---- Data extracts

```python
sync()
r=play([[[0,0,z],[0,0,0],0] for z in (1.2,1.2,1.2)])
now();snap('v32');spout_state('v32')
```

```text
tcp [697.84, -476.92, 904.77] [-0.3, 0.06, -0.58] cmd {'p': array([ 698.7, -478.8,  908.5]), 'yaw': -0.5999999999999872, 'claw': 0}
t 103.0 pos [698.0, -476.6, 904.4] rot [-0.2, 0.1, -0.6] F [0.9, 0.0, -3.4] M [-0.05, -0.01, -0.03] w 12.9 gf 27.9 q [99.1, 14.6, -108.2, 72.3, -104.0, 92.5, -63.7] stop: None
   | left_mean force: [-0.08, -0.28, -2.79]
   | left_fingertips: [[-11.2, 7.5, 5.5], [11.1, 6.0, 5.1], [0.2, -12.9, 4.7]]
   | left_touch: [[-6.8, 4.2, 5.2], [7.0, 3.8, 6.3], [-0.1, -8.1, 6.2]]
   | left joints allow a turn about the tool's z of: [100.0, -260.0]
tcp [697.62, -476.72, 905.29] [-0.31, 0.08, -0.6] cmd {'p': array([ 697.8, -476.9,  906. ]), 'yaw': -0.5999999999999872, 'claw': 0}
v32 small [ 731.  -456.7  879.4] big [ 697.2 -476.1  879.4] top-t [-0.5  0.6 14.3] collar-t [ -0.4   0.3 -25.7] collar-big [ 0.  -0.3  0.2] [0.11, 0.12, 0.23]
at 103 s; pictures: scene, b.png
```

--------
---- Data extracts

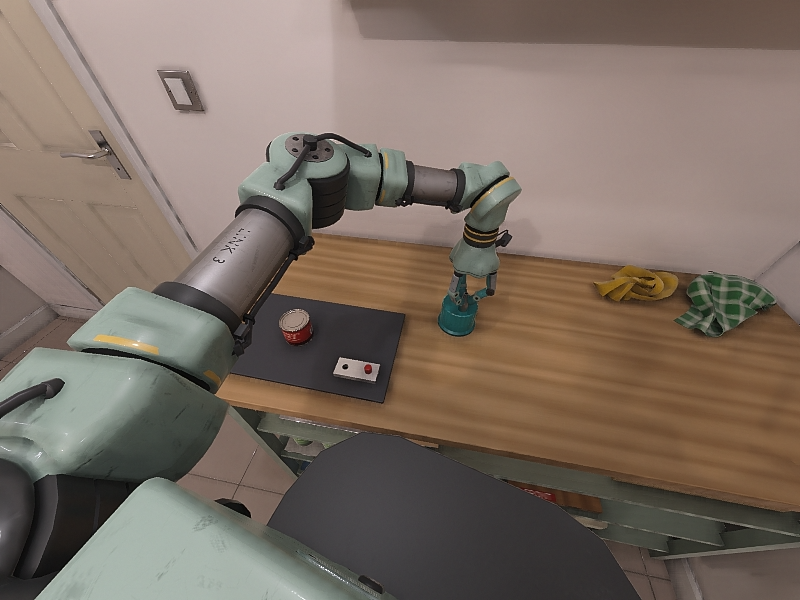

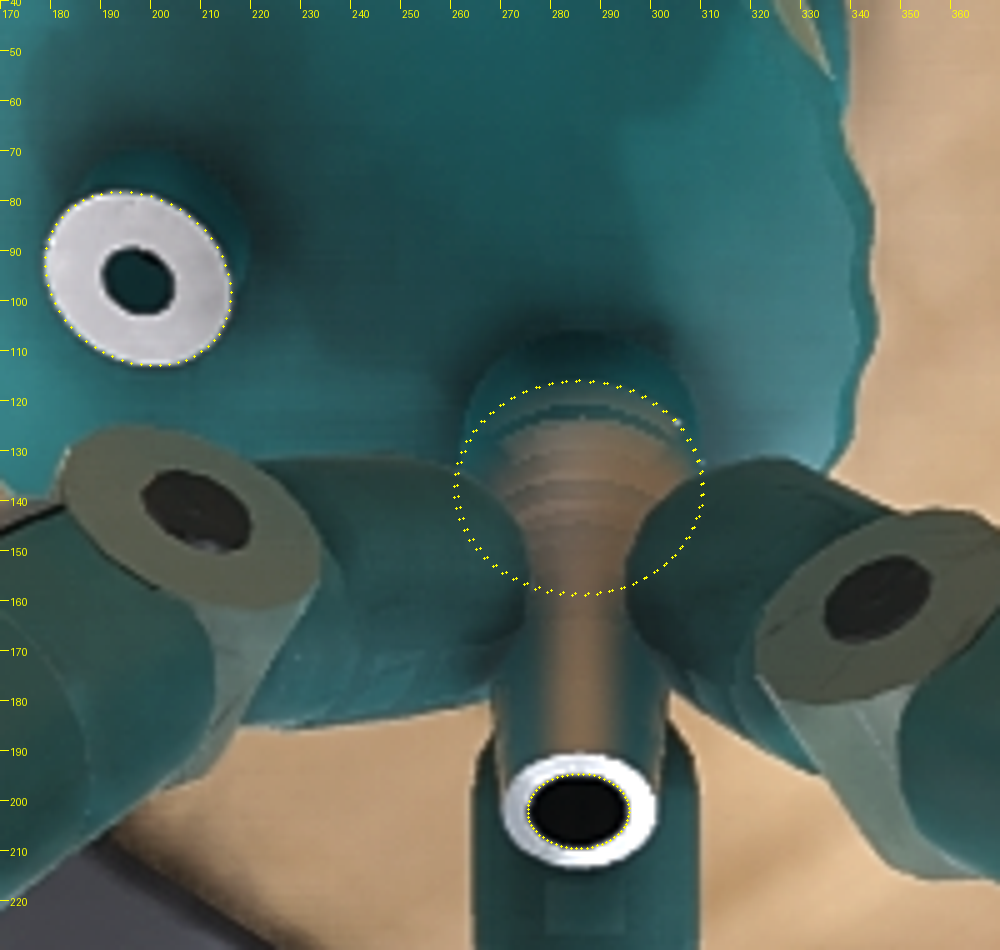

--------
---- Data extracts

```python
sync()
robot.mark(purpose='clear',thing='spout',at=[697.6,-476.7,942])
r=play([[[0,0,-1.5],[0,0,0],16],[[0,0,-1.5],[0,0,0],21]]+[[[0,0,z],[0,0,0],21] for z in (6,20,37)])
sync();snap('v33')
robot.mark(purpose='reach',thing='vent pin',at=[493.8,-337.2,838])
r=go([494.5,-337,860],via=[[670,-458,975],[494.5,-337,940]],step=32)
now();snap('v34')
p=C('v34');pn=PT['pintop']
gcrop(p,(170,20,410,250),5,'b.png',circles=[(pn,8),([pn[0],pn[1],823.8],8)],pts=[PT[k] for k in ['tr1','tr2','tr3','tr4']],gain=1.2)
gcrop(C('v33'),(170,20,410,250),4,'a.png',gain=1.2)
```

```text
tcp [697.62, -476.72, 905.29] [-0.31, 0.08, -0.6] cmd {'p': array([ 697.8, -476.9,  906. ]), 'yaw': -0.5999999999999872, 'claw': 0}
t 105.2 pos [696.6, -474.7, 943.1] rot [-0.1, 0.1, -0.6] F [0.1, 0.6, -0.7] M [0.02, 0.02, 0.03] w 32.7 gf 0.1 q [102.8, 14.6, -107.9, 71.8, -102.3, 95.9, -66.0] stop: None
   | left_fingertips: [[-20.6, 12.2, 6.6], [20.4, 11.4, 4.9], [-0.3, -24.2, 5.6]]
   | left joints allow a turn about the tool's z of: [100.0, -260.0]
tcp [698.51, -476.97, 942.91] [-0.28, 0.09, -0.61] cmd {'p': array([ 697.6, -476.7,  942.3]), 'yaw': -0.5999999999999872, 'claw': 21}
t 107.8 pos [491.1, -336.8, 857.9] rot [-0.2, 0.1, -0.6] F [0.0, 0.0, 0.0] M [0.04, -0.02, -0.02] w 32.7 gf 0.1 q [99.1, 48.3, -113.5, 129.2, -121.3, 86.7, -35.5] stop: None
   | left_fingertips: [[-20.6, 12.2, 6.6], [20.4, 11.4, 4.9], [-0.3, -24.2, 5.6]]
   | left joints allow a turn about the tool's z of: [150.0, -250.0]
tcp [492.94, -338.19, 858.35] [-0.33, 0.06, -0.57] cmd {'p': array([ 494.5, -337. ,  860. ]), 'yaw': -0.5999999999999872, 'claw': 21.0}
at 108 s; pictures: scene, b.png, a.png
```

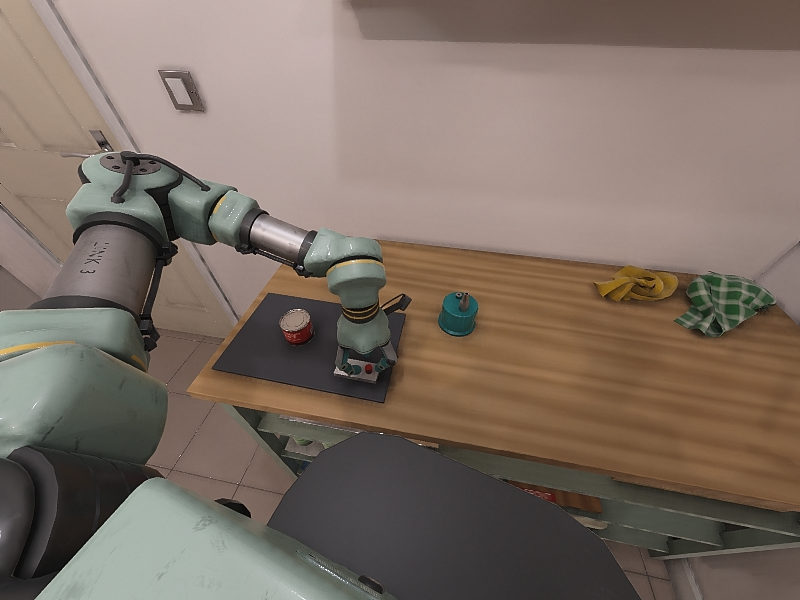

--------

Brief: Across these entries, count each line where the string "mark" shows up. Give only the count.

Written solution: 2